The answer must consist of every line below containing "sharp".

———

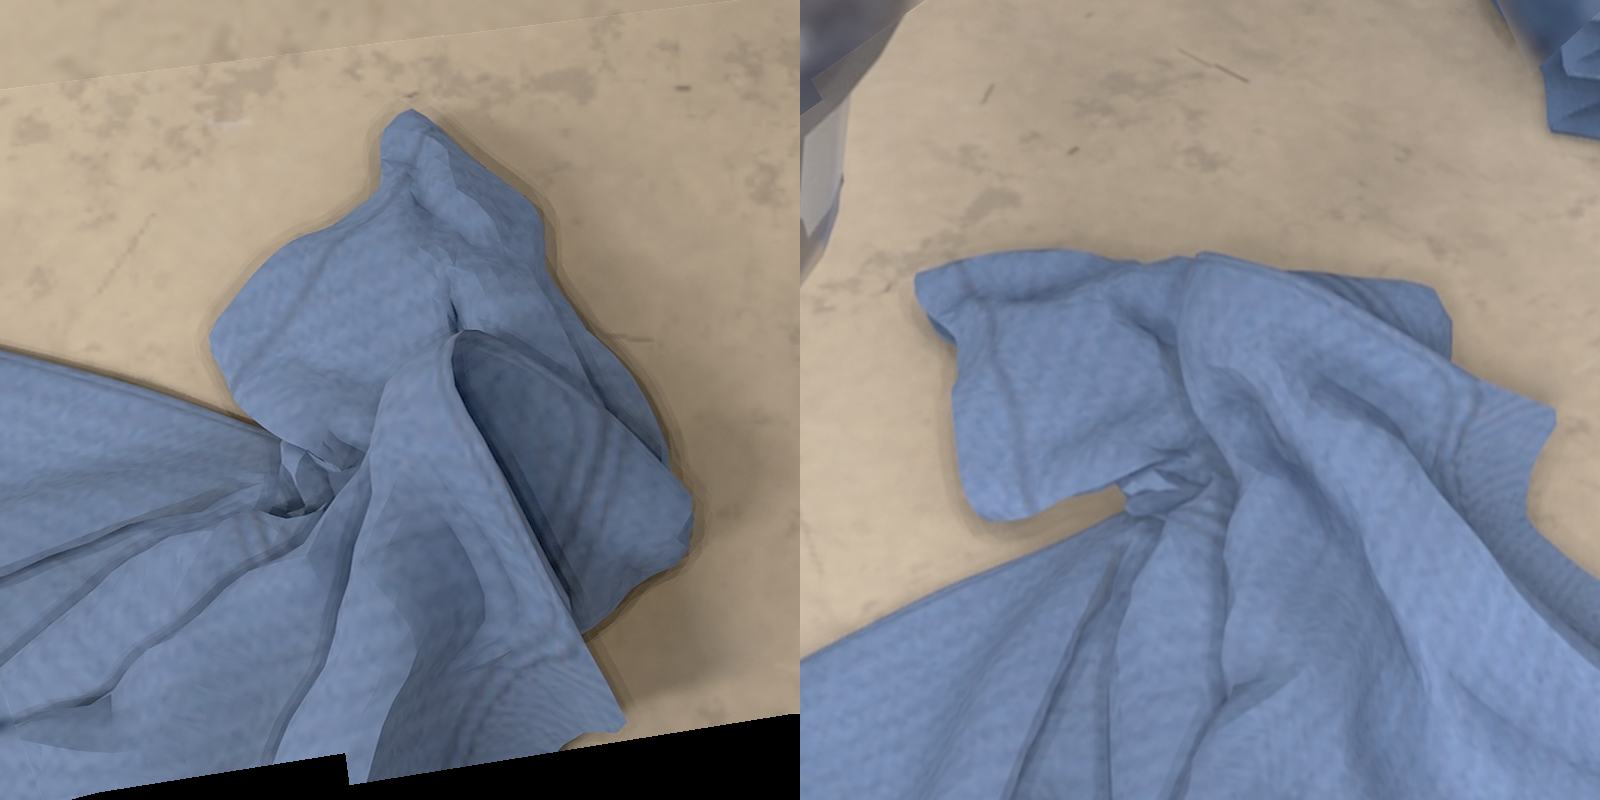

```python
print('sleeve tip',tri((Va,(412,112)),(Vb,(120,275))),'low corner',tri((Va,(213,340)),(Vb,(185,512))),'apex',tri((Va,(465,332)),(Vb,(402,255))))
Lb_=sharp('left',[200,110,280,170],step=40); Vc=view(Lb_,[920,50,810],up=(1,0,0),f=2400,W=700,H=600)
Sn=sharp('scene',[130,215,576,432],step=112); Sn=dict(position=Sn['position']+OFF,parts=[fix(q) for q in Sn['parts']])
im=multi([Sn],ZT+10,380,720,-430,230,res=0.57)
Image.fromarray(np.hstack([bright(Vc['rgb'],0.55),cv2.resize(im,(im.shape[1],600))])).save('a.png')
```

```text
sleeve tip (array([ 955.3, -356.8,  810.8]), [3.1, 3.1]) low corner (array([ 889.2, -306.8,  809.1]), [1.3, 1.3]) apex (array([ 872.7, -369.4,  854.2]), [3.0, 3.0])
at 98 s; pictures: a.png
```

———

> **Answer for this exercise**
Lb_=sharp('left',[200,110,280,170],step=40); Vc=view(Lb_,[920,50,810],up=(1,0,0),f=2400,W=700,H=600)
Sn=sharp('scene',[130,215,576,432],step=112); Sn=dict(position=Sn['position']+OFF,parts=[fix(q) for q in Sn['parts']])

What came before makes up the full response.